The California Supreme Court refused to review the case in March. Now, the US Supreme Court has followed suit. The refusals to hear the appeal means the two high courts have accepted the state appeals court's reasoning that California's medical marijuana law is not preempted by federal law, said medical marijuana advocates.

"It's now settled that state law enforcement officers cannot arrest medical marijuana patients or seize their medicine simply because they prefer the contrary federal law," said Joe Elford, chief counsel with Americans for Safe Access (ASA), the medical marijuana advocacy organization that represented Kha. "Perhaps, in the future local government will think twice about expending significant time and resources to defy a law that is overwhelmingly supported by the people of our state."
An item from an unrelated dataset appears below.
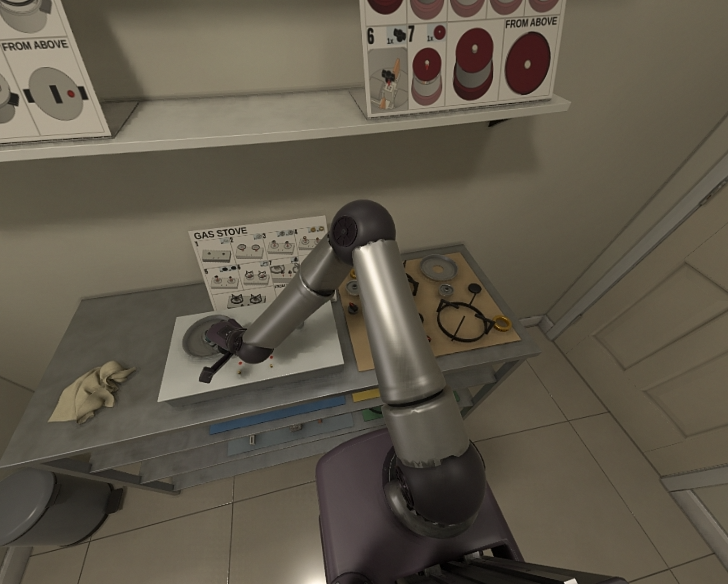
But Lois Bobak, a private attorney whose firm represents the city on a contract basis, said the issue in the case was a narrow one. "The US Supreme Court didn't issue any kind of ruling, it just failed to review a lower-court decision," Bobak told NBC Los Angeles. "You can't read too much into that fact. The city felt it was important to pursue the legal principle that police shouldn't be put in a position of returning a substance that is contraband under federal law."

It's federal law that needs to change, said ASA spokesman Kris Hermes. "The source of local law enforcement's resistance to upholding state law is an outdated, harmful federal policy with regard to medical marijuana," he said. "This should send a message to the federal government that it's time to establish a compassionate policy more consistent with the 13 states that have adopted medical marijuana laws."

Legalize All Hemp?

It should also follow that if the enforcement of federal drug laws is not the duty of local and state law enforcement, then states having industrial hemp laws ought likewise exempt local and state law enforcement from enforcing federal laws against those growing, processing, manufacturing and selling hemp products.

States need to take the initiative and pass industrial hemp laws allowing for the growing, researching, testing, manufacturing and selling of hemp products. Hemp is not an enumerated object in the federal constitution. In Federalist Paper 39, cannabis-smoking James Madison wrote:

The federal government’s

jurisdiction extends to certain enumerated objects only, and leaves to the several States a residuary and inviolable sovereignty over all other objects.

States have a constitutional right to pass their own hemp laws including medical and recreational marijuana.

The care of human life and happiness, and not their destruction, is the first and only legitimate object of good government.